A clinical study examines patients with metabolic syndrome who show elevated fasting insulin but normal fasting glucose (indicating insulin resistance). Researchers measure hepatic enzyme activities in liver biopsies. Which enzyme activity pattern would be most consistent with the compensated insulin-resistant state?

  1. Normal glucokinase activity with elevated glucose-6-phosphatase activity relative to insulin levels (correct answer)
  2. Elevated glucokinase activity with normal glucose-6-phosphatase activity relative to insulin levels
  3. Reduced glucokinase activity with reduced glucose-6-phosphatase activity relative to insulin levels
  4. Normal glucokinase activity with reduced glucose-6-phosphatase activity relative to insulin levels

Explanation: In compensated insulin resistance, the liver maintains normal glucose production despite high insulin by developing hepatic insulin resistance. This manifests as normal glucokinase (glucose sensing remains intact) but elevated glucose-6-phosphatase activity relative to what the insulin level should produce, enabling continued glucose output. Choice B would cause hypoglycemia. Choice C would cause hyperglycemia. Choice D describes normal insulin sensitivity, not resistance.

Question 19

A marathon runner experiences a surge of epinephrine at mile 20 when glycogen stores are nearly depleted. The runner's muscle cells show increased cAMP levels and activated protein kinase A. Under these conditions, which metabolic outcome would be most directly facilitated by epinephrine signaling?

  1. Enhanced muscle glucose uptake through increased GLUT4 translocation to the membrane
  2. Increased muscle glycogen synthesis through activation of glycogen synthase kinase
  3. Enhanced hepatic glucose output through activation of phosphoenolpyruvate carboxykinase expression (correct answer)
  4. Increased muscle protein synthesis through activation of mTOR signaling pathways

Explanation: Epinephrine's cAMP/PKA pathway activates CREB, which increases transcription of gluconeogenic enzymes like PEPCK in the liver, promoting glucose production for the depleted runner.

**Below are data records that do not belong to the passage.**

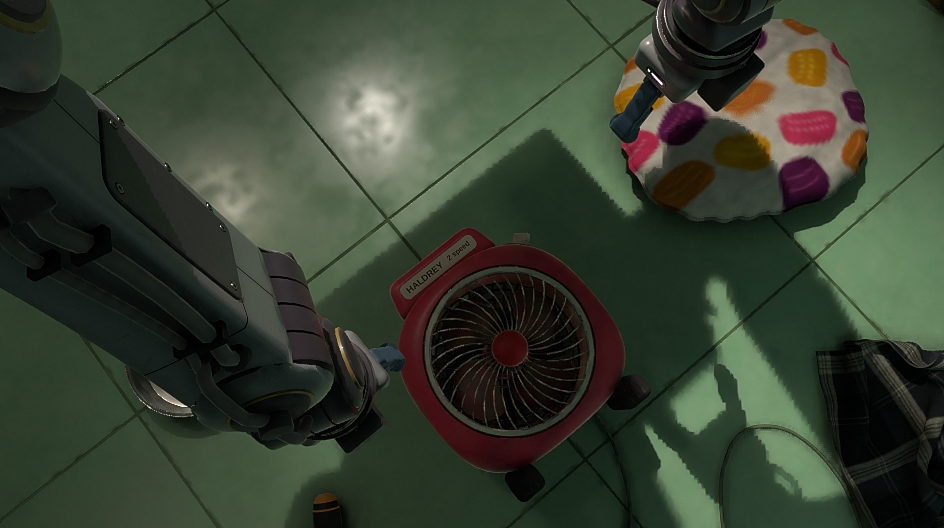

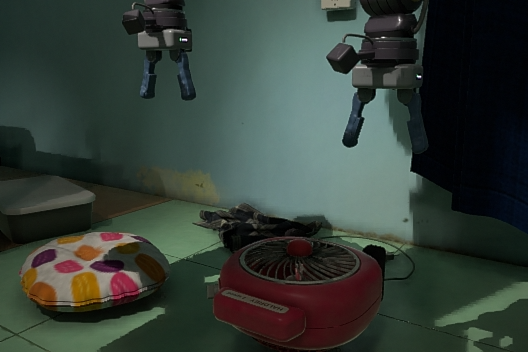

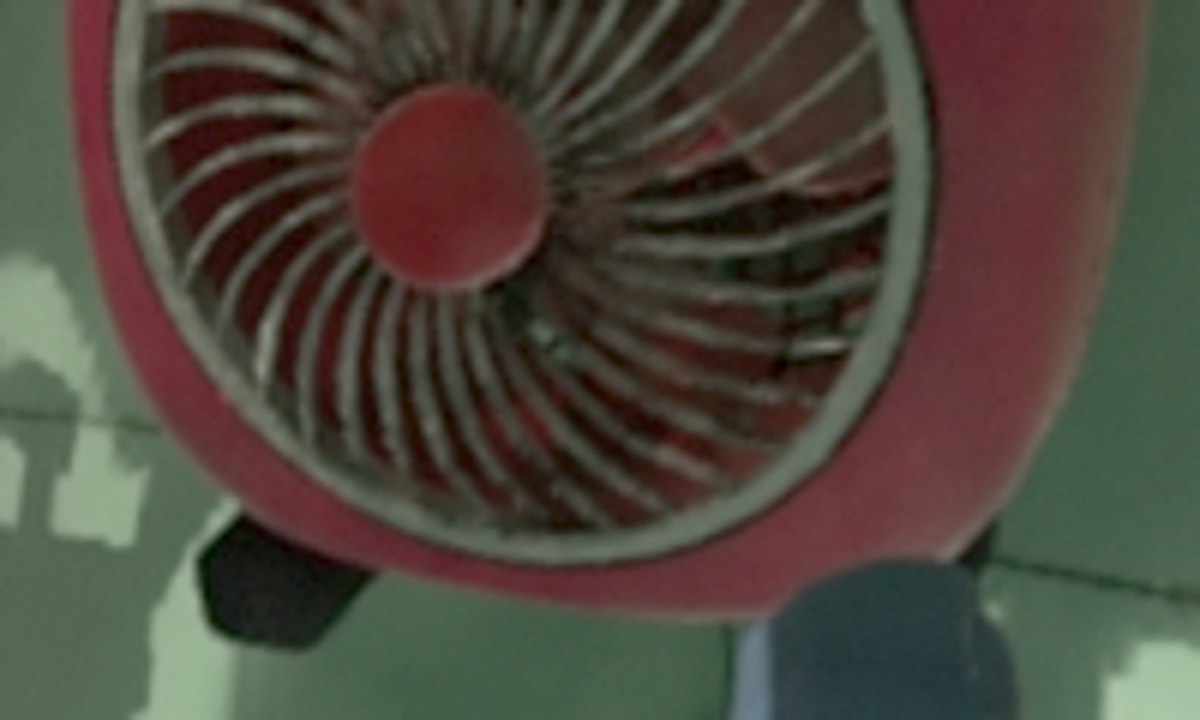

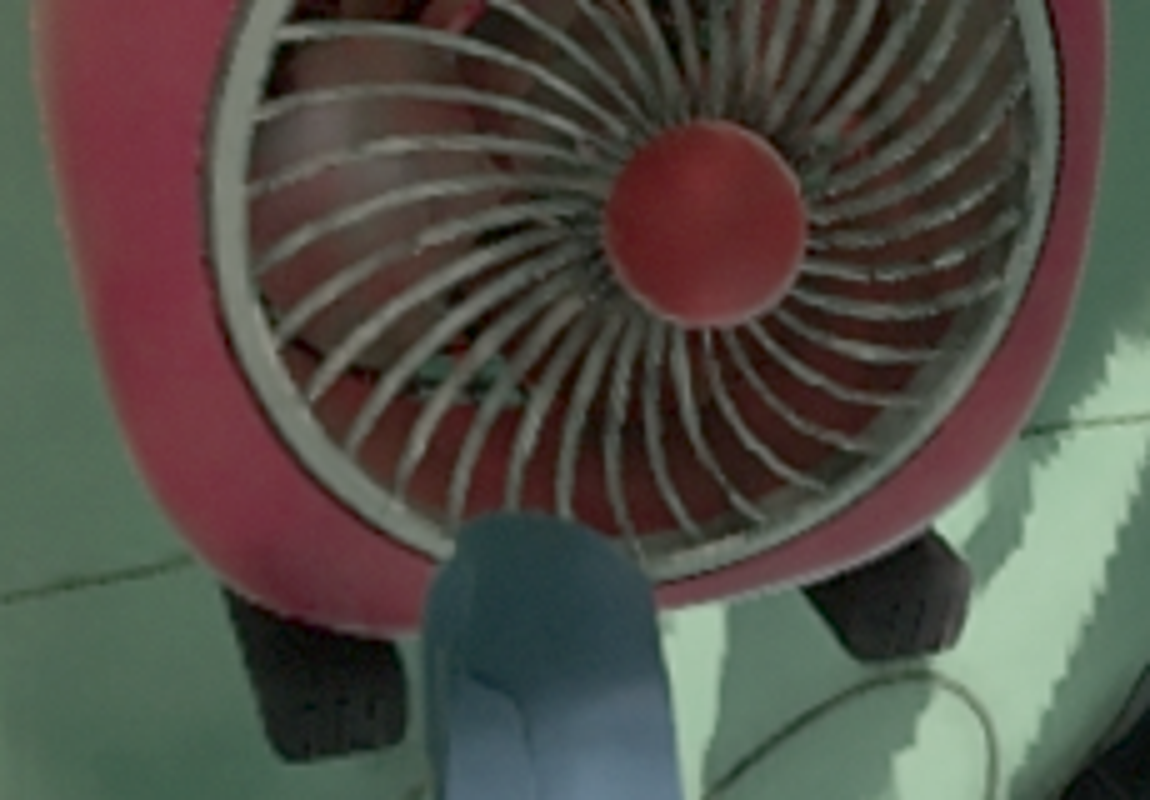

Choice A describes insulin's effect, not epinephrine's. Choice B is incorrect because glycogen synthase kinase actually inhibits glycogen synthesis. Choice D describes anabolic signaling inconsistent with the stress response during glycogen depletion.

Question 20

A diabetic patient switches from regular insulin injections to a new insulin analog with prolonged action. After one week, fasting blood glucose improves, but the patient reports afternoon fatigue. Laboratory analysis shows elevated morning cortisol and increased urinary catecholamines. What is the most likely explanation for these hormonal changes?

  1. The prolonged insulin action is causing periodic hypoglycemia, triggering counter-regulatory hormone responses (correct answer)
  2. The insulin analog has partial glucagon receptor agonist activity, stimulating stress hormone pathways
  3. Improved glucose control is reducing pancreatic α-cell function, leading to compensatory adrenal activation
  4. The new insulin formulation contains adjuvants that directly stimulate the hypothalamic-pituitary-adrenal axis

Explanation: Elevated cortisol and catecholamines indicate counter-regulatory hormone activation, most likely due to hypoglycemic episodes from the long-acting insulin. The afternoon fatigue supports this, as hypoglycemia often causes fatigue followed by counter-regulatory hormone surges. Choice B is implausible as insulin analogs don't have glucagon activity. Choice C is incorrect because improved glucose control wouldn't impair α-cell function. Choice D suggests an unlikely pharmaceutical mechanism.